Eben dieses Urtheil wurde auch den Gefangenen kund gethan. Dan führte man beide Partheien, die Gefangenen und die Freigelassenen, zusammen, damit diese durch jene in ihrer Treue bestärkt werden mögten. Unterdeß muste der Schifszimmerman in aller Eile den durchlöcherten Boden des einen Boots ausbessern; und da dieses geschehen war, wurden beide Böte in der größten Geschwindigkeit wieder aufs Wasser gebracht. Darauf ward beschlossen, daß der Schifskapitain das eine, der Steuerman hingegen das andere Boot kommandiren, und daß die Manschaft unter sie vertheilt werden solte. Alle wurden mit Gewehr und Munizion versehen, und, nachdem darauf Robinson den Schifskapitain umarmt und ihm Glük zu seiner Unternehmung gewünscht hatte, ging jener unter Segel.

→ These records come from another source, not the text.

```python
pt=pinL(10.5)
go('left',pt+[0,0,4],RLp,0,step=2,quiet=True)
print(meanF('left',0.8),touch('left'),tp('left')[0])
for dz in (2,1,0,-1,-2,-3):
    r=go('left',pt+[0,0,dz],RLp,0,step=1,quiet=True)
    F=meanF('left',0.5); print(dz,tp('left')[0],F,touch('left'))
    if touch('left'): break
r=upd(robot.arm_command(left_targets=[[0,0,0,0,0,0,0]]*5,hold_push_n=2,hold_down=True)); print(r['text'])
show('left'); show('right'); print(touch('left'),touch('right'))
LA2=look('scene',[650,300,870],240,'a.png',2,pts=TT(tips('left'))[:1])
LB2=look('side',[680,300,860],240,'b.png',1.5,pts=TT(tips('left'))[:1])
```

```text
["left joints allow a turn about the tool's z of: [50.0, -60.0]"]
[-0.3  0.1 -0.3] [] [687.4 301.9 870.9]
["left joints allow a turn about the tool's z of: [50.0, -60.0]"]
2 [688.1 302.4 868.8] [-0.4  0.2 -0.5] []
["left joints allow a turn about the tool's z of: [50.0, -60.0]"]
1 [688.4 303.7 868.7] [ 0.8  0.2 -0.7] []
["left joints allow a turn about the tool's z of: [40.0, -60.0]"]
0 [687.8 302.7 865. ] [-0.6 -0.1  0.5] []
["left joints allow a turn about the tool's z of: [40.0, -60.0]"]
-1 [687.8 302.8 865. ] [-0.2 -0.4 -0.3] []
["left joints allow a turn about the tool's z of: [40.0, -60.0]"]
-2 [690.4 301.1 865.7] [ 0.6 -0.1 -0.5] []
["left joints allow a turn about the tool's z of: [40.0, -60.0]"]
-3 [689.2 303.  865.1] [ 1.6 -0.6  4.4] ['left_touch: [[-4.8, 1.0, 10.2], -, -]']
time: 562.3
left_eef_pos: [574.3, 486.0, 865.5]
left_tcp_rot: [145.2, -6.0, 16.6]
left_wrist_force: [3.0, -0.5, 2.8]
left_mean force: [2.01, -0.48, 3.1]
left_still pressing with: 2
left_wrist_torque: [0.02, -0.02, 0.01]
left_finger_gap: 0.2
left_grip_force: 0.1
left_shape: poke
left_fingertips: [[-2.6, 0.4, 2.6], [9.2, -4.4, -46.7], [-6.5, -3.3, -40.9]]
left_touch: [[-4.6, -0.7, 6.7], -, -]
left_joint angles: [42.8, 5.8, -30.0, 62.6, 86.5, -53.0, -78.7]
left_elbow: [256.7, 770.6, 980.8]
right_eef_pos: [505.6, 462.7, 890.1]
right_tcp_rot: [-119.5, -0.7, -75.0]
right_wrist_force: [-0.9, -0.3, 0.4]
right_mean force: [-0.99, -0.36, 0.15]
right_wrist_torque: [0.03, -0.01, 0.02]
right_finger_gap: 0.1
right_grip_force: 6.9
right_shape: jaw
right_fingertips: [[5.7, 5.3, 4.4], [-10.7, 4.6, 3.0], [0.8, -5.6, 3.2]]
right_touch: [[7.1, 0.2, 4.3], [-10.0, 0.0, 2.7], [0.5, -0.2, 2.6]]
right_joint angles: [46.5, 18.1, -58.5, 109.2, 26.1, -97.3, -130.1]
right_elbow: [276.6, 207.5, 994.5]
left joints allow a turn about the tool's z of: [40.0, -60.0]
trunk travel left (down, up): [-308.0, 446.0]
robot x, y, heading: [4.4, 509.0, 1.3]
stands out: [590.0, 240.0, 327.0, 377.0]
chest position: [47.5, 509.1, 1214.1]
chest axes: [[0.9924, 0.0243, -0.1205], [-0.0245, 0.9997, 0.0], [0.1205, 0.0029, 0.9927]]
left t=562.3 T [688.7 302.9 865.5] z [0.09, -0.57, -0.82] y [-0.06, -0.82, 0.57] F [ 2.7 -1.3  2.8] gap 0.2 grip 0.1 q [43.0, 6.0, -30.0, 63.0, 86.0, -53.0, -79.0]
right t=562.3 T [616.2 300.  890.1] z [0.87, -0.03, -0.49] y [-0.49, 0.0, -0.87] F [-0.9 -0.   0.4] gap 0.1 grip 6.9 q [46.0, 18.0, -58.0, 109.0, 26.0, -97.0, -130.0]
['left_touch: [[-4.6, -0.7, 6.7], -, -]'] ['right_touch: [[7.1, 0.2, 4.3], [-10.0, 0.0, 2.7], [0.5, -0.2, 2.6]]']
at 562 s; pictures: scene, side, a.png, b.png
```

Nikolas. Das wundert mich doch, daß Robinson nicht mit ging!



Vater. Es war nicht Furchtsamkeit, sondern vernünftige Ueberlegung, die ihn zurük hielt. Die Gefangenen hätten losbrechen, hätten in seiner Abwesenheit sich der Burg bemächtigen können; und dieser einzige sichere Aufenthalt, der zugleich alle Hülfsmittel zu seiner Glükseeligkeit enthielt, war ihm viel zu wichtig, als daß er ihn so leichtsinnig hätte aufs Spiel sezen können. Der Kapitain hatte ihm daher selbst gerathen, daß er mit seinem Freitag zur Beschüzung dieses Orts zurük bleiben mögte.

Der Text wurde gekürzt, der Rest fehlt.